The theme of the future is that, just as the Industrial Revolution involved urbanization and rural depopulation, urban development patterns this century involve growth in the big metro areas and decline elsewhere and in traditional small towns.  . . . Already, people lead full lives in big global cities like New York and London without any of the trappings of what passed for normality in the middle of the 20th century, like a detached house with a yard and no racial minorities or working-class people within sight. The rest will adapt to this reality, just as early 20th century urbanites adapted to the reality of suburbanization a generation later.

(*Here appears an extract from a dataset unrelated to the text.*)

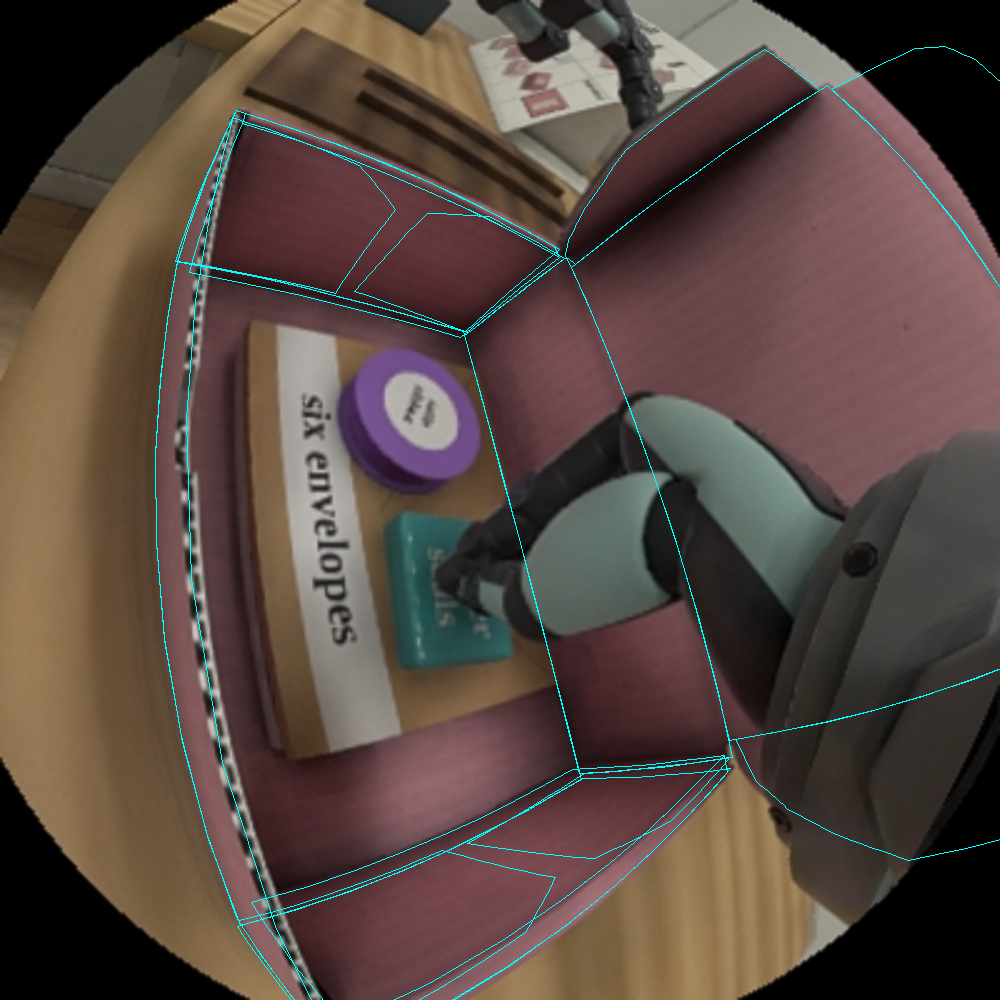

3. The high cost of free roads. In an editorial, Toronto’s Globe and Mail highlights the seductive appeal of apparently “free” roads in otherwise frequently sensible Canada. While several provinces have toyed with asking road users to pay a portion of major new capital projects, like British Columbia’s Port Mann Bridge and the new Champlain Bridge in Montreal, it’s been politically opportunistic to campaign against tolls. In both cases, new provincial governments have taken off the tolls–and shifted the multi-billion dollar cost of the bridges to all of their non-users.  It’s a crazy system, as the Globe and Mail editorial concludes:

Federal, provincial and municipal governments should be liberating taxpayers from billions of dollars in road construction and maintenance costs, and unlocking hundreds of billions of dollars in profitable assets. That would be a boon for both the environment and the fiscal bottom line, and would free up tax dollars for things we really need.

In the news

Writing in the Grand Rapids Business Journal, Lou Glazer cities City Observatory’s commentaries on the positive effects of gentrification for the long-time residents of low income neighborhoods.

StreetsblogUSA cited City Observatory’s critique of the recent Urban Mobility Report in an article “Traffic Study comes under fire for being to pro-car.”